Once when I was at Target, I saw a child tip over in a shopping cart. And so I imagine this little girl reaching up for some colorful bag of candy and the cart tipping over with her in it. I hear her scream. I hear the horrible crash of metal on linoleum and limbs. Her head smashing through the displays of cans. The absentee father rushing over as I stare in a horror.
“Excuse me,” the man says and brushes past me to push his cart away.
She’s okay. The cart hasn’t moved and neither has she. I blink away the horrendous vision and my eyes land on a brown jar of Cookie Butter.
The jar is smooth in my cold hand. A smile spreads across my face as I nestle the jar between our organic vegetables and almond milk.

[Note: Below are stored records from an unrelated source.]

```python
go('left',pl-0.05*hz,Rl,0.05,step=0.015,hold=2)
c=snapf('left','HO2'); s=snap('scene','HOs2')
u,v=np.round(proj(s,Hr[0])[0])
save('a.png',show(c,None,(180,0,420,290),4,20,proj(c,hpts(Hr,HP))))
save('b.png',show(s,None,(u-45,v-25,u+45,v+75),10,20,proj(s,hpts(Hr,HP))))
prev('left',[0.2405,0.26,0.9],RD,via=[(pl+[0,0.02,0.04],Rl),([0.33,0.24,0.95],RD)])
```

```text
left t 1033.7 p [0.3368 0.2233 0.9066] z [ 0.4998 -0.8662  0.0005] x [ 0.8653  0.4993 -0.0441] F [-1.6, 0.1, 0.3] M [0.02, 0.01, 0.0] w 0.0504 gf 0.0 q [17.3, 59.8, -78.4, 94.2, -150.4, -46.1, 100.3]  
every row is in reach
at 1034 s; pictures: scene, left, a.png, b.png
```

My secret. Chad wants us to eat healthy all the time. And most of the time I do. But sometimes I just can’t help myself. I like having secrets.
I used to be bulimic. For 10 years off and on, mostly on. But I stopped cold turkey when I almost died of a probably unrelated blood clot when I was 24 years old. 12 Years ago.
Wow. I hate throwing up. When I stopped purging, I was finally able to tell people, “no” and stand up for myself. It was like a people-pleasing switch inside me had been turned from on to off. Now I say “no” all the time.
I do the same thing with books and information. Chad was furious when he found out how much I spent on business and self development courses, something else to binge on.
The scent of ink on paper gives me such a rush. I cannot put a book down until every last page has been read. No matter how long the book is. No matter how much my eyes burn, I have this horrible sense of anxiety until I’ve consumed it all.
When I’ve read the last sentence on the last page, I feel a little bit sad. Until it starts again with a new book.
I read over 600 pages in the last 2 days. I read after Chad goes to bed. I have to binge on something. But I won’t take anymore courses...at least not ones that we have to pay for.
I’ve come full circle. In college I had this secret ambition to be a writer. And so I wrote, blogged, self-published, guest blogged and so on. Even when I was working two jobs and going to school, I always wrote.
Even when I was doing bridal makeup and performing at Casinos and sending out handmade hula hoops and wearing all the hats in my business, I wrote.
Now after a book binge, my fingers purge words upon a screen. They march like little soldiers taking orders from my brain.
I won’t allow myself to stop until I feel that beautiful emptiness.